Ertesi sabah geri dönüyorum ve La Cuillère à Omble’da harika bir öğle yemeği yemek için Annecy Gölü’ne gidiyorum. Tabii ki gölden taze balık servis ediyorlar ve Trout Rillettes’in yanı sıra kendime bütün bir Omble, Arctic Char alıyorum. Sonra Annecy’ye kısa bir sürüş var ve ben eski şehirde kalıyorum. Yazın yeni başlamasına rağmen, kalabalıklar tüm hızıyla devam ediyor.

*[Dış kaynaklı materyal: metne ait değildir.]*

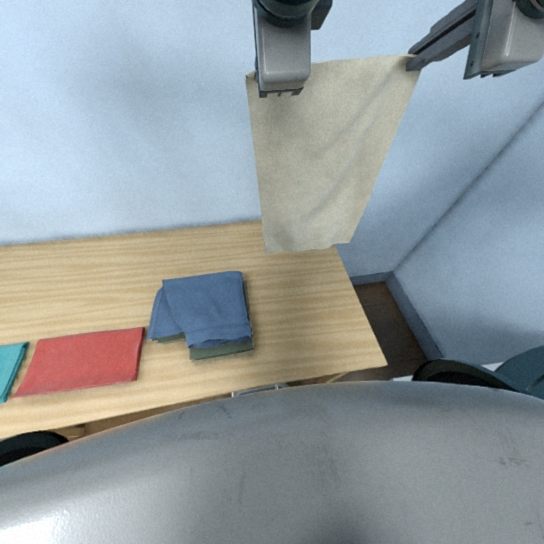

Yine de bu onun cazibesini azaltmıyor. Pastel renkli binaları ve çiçekli balkonlarıyla Arnavut kaldırımlı dar sokaklar, tasarımcı butikleri, restoranlar, kafeler ve fırınlarla dolu. Dolambaçlı kanallardan geçen kambur destekli köprülerle su her yerdedir. Pazar günü ve taze meyve ve sebze satan tezgahlarda malları sergileniyor.

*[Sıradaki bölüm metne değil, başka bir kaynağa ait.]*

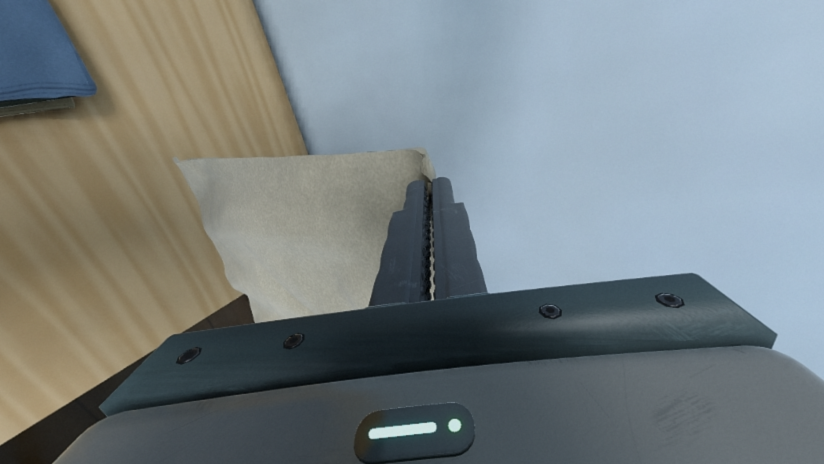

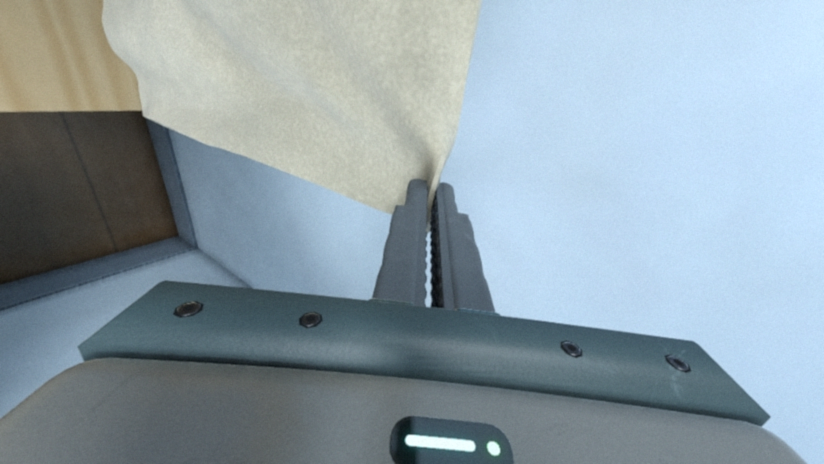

Aynı zamanda çok sıcak ve parıldayan Annecy Gölü sizi çağırıyor. Plage des Marquisats’a giden teknelerin, yelken ve kürek kulüplerinin yanından geçerek göl kıyısındaki gezinti yolunu takip ediyorum. Bu, güneşlenenlerle dolu çimenli bir kıyı ile etkili bir şekilde kasaba plajı görevi görür. Önümde gölün enginliği ve arkasında yükselen Alp zirveleri var. Burası, cesur bir İngiliz için yeterince sıcak su ile yüzmek için mükemmel bir yer.

Gerçek dosya

GİTMEK: EasyJet, Londra Gatwick’ten Cenevre’ye uçar. Havaalanından Annecy’ye transfer yaklaşık bir saat sürüyor.

KALMAK: Pointe Percée – Gramusset Refuge’de 49 yatakhane bulunmaktadır.

La Ferme, La Clusaz’da iyi yerel dağ spesiyaliteleri sunan konforlu bir oteldir.

Refuge de la Servaz’da 19 yatakhane bulunmaktadır.

Annecy’deki Hotel Auberge du Lyonnais, eski şehrin hemen içindedir ve mükemmel bir restoranı vardır.

BİLGİ: Annecy Dağları bölge hakkında bilgi sahibidir.